This photo is on the Melbourne Museum of Printing's web site. There are a number of close up photos of equipment used in letterpress typesetting and printing.
I particularly like this photo as it gives a view behind the assembler entrance that is not normally photographed, except in maintenance manuals. A descriptive caption of what you are looking at is on the web site.

A quote from the caption
Quote"On the rear surface of the (open) front panel you can see the leather belt (quarter-inch round) which drives the assembler mechanism. It is interesting to note that the belt crosses over itself in order to drive the assembler in the required direction. Also that the belt looks to be very loose, but works correctly."

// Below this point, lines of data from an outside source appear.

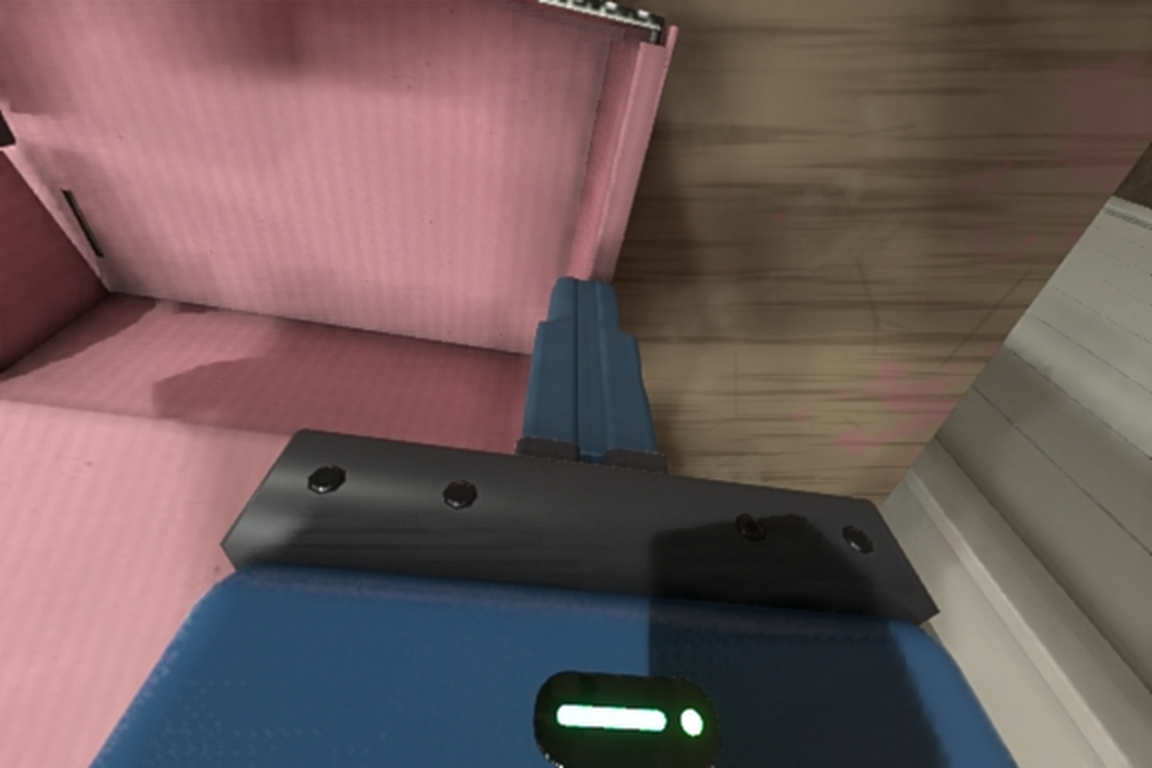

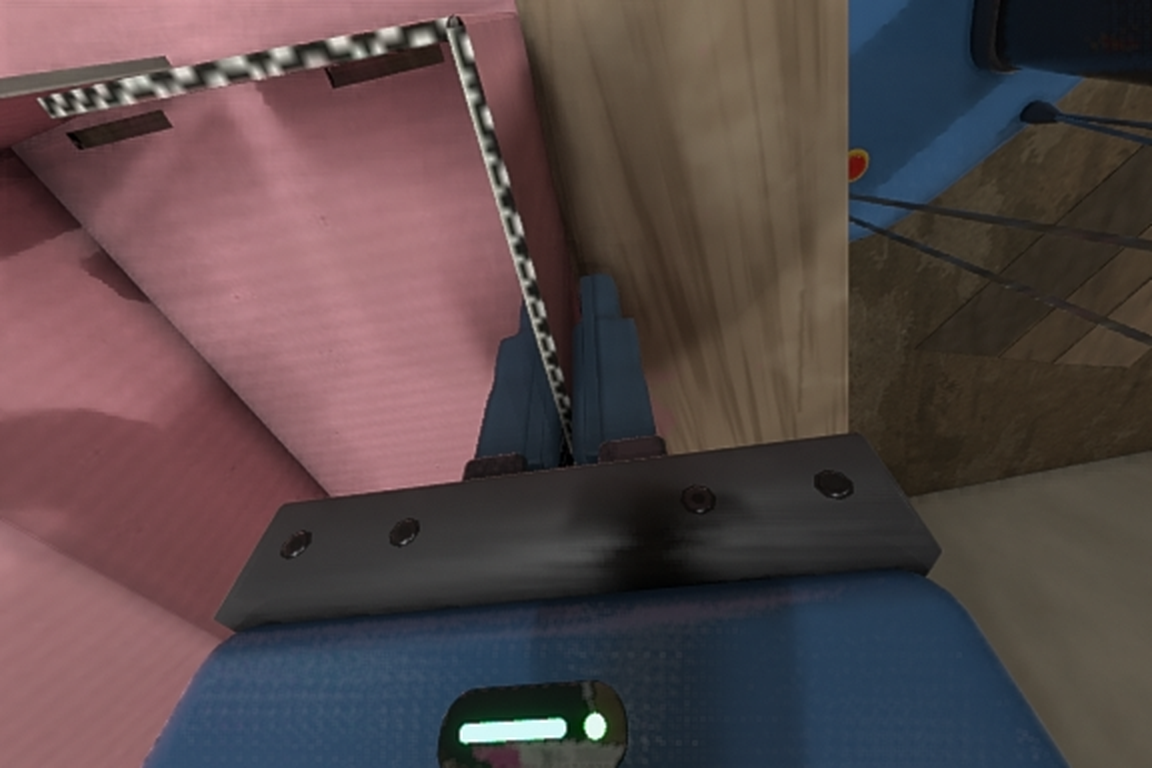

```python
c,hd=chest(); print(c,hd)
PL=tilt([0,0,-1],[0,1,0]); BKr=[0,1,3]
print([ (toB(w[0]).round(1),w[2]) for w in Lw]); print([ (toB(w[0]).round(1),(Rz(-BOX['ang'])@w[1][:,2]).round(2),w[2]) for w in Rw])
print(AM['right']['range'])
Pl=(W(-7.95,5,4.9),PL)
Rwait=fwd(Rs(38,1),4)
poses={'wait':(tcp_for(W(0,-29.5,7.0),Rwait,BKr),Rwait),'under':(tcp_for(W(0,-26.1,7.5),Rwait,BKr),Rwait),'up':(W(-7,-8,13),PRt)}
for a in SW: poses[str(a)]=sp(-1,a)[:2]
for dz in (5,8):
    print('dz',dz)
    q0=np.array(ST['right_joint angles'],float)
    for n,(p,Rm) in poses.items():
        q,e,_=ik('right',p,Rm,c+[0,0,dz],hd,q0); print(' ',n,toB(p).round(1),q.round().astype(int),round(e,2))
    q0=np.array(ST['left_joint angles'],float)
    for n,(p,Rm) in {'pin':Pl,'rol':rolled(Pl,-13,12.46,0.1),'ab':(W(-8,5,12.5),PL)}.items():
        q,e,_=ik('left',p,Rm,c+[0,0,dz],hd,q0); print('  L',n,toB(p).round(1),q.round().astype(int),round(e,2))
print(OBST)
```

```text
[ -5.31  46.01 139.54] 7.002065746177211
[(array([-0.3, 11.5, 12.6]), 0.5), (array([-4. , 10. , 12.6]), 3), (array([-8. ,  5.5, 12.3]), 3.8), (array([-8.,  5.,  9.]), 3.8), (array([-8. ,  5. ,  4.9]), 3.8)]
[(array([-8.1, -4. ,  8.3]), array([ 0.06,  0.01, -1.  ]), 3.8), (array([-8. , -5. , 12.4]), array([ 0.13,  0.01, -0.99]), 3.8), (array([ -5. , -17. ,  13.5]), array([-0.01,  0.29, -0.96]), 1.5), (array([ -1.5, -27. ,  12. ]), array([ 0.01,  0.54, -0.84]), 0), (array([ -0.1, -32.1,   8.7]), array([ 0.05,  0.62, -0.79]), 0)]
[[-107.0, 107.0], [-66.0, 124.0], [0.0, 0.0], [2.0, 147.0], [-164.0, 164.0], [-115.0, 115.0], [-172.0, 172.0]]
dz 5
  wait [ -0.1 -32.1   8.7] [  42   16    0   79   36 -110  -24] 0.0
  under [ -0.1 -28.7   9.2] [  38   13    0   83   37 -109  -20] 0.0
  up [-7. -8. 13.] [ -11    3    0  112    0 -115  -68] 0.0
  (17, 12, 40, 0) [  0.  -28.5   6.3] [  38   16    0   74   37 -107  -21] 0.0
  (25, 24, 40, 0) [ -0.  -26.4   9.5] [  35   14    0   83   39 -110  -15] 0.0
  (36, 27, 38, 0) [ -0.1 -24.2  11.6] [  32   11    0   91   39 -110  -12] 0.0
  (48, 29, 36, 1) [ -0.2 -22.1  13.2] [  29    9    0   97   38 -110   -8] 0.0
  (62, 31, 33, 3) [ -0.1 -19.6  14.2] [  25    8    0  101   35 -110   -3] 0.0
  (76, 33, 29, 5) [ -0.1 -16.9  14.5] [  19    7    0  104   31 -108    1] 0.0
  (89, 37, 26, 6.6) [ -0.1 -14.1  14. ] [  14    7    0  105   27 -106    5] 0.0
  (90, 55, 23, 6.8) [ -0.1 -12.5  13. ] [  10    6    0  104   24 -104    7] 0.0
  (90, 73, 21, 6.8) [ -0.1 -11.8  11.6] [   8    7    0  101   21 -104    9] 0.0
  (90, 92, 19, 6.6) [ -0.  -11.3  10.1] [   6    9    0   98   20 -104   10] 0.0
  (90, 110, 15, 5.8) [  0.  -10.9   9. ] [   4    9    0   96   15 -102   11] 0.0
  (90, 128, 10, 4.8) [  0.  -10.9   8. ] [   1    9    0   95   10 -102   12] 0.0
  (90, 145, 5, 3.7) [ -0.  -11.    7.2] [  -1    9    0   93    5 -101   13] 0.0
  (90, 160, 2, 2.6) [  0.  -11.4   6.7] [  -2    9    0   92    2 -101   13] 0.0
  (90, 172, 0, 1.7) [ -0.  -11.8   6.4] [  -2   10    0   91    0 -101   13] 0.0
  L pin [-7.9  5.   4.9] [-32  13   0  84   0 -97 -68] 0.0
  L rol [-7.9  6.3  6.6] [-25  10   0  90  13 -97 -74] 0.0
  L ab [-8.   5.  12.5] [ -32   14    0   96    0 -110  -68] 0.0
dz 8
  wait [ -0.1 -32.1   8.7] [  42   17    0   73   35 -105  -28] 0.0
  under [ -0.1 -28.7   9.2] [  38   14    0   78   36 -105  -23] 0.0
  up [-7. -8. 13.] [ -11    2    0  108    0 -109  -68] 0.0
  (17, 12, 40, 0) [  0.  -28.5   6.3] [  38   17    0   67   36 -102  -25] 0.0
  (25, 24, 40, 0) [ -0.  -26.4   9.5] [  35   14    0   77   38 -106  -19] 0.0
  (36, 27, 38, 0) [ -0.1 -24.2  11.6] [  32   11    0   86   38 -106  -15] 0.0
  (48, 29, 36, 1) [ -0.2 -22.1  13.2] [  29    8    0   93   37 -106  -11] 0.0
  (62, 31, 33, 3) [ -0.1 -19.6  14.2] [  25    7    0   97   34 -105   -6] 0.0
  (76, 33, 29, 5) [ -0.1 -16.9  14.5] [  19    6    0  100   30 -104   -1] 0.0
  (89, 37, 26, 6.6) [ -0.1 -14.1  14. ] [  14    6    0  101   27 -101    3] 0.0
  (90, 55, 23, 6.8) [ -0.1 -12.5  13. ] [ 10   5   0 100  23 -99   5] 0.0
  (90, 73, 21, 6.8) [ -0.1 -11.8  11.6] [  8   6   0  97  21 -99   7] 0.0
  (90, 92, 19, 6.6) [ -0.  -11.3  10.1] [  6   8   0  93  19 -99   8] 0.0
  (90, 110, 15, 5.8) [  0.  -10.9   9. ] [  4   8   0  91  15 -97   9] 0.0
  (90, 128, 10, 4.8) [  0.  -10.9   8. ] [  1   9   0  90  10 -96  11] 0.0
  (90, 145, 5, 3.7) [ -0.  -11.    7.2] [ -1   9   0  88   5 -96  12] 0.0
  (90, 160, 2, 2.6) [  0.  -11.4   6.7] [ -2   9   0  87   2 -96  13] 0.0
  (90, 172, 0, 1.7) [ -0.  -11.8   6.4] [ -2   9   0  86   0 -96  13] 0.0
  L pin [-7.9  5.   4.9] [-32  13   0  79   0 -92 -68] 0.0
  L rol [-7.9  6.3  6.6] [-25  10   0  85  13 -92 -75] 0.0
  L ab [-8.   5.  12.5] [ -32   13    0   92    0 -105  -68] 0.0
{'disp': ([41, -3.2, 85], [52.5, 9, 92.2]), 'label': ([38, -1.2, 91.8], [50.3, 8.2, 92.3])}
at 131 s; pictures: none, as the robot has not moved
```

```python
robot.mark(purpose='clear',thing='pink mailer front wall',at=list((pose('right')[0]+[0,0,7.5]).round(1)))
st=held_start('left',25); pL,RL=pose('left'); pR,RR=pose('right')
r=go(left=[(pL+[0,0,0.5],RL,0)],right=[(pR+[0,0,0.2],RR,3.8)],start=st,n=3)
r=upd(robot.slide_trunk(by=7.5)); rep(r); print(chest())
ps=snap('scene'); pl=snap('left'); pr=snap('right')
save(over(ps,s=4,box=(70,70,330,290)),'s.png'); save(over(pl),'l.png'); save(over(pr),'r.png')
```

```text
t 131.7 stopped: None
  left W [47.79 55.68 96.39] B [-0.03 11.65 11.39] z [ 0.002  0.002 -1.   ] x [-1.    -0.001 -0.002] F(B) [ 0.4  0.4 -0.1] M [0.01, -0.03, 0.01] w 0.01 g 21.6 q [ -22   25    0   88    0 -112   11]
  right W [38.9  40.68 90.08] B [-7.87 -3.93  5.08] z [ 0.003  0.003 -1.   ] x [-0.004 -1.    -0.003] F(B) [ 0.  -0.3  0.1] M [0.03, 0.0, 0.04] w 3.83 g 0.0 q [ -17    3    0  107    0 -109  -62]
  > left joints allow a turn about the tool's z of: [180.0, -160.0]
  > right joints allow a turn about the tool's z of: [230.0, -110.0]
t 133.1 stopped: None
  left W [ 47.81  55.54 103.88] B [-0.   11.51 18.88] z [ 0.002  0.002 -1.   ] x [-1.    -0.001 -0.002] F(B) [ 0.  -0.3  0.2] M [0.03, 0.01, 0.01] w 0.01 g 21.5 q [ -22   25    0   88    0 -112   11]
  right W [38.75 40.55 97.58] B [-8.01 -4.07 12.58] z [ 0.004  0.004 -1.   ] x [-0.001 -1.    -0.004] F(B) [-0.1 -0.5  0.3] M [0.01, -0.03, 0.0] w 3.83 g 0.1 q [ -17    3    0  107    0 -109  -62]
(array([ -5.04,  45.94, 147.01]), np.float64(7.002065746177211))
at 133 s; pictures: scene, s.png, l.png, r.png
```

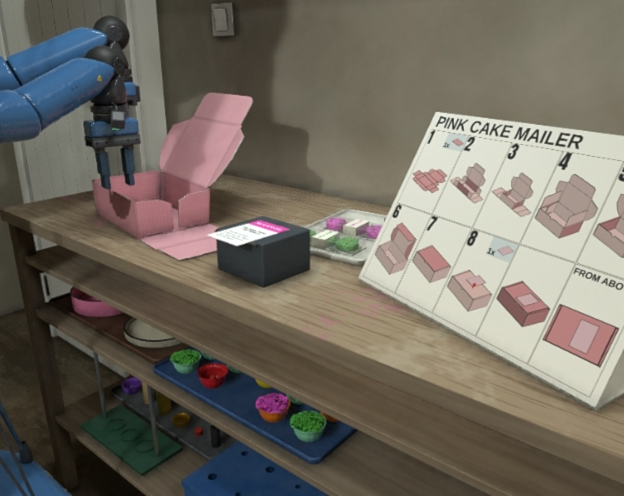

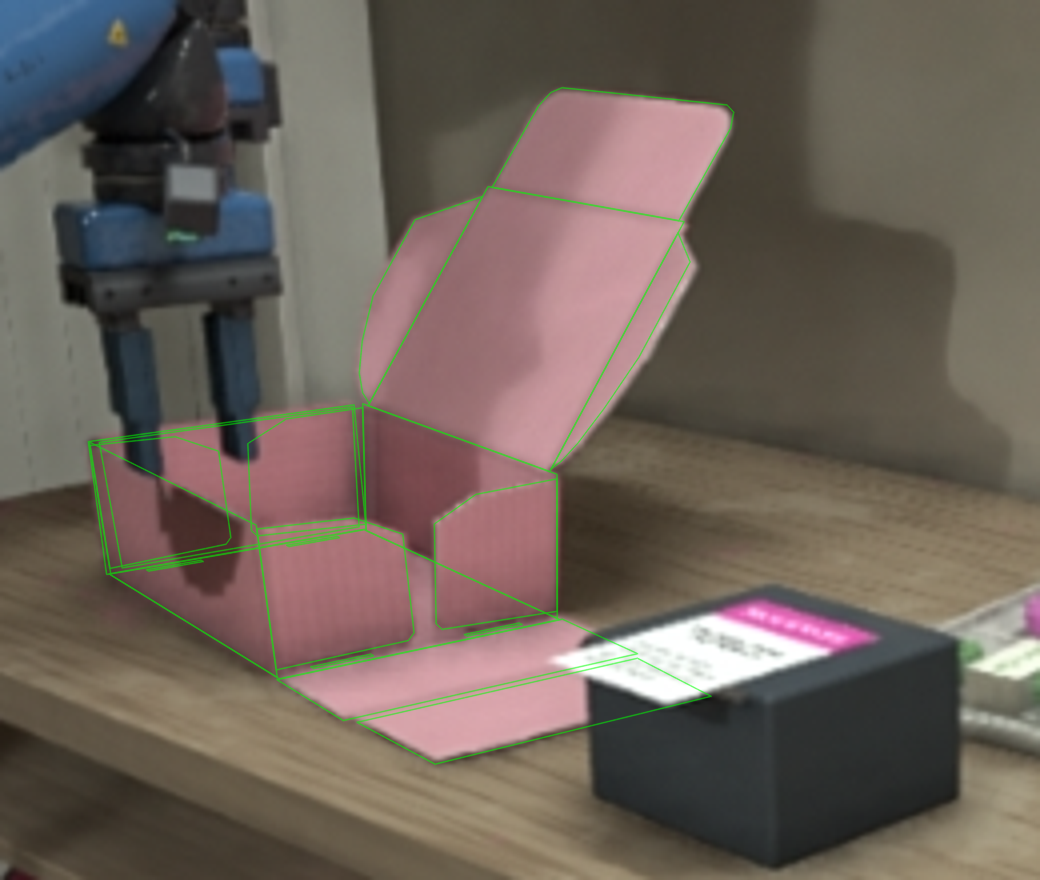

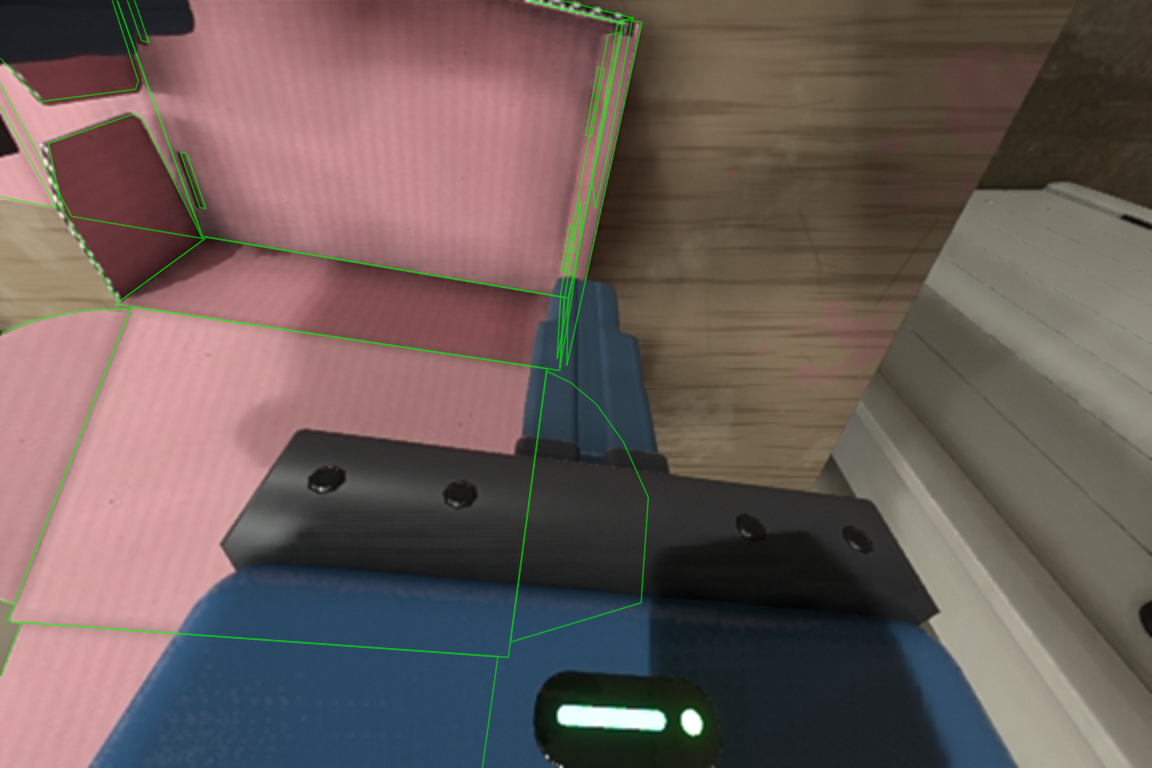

The belt does tighten up somewhat when the entrance is closed, but the belt is run fairly loose as it has to change to the idle pulley when the assembler is stopped by the operator. Also a tight belt puts an unwanted strain on the assembler drive and can be a cause of matrix transposition, as can a poorly joined belt. The machine pictured is an English model 78. Unlike the machines built for the English market, machines built for Australia had the escapement attached to the magazine frame and not part of the magazine.

Take the time to look at the other photos and browse the site. If you haven't been there before I'm sure you will find it interesting.

Michael Isaachsen, the Museum's Honorary Curator, told me by email
QuoteYou may or may not have read elsewhere on the mmop site that
most of the machines shown in the 'reenactment gallery' were
destroyed by a storage facility when we could not keep up
the storage charges, in 2009. The Model 78 in the chosen pic
is still in use, though. The reenactment program is
consequently "on hold".

I had previously posted an ABC TV video of the story, unfortunately the video is no longer available.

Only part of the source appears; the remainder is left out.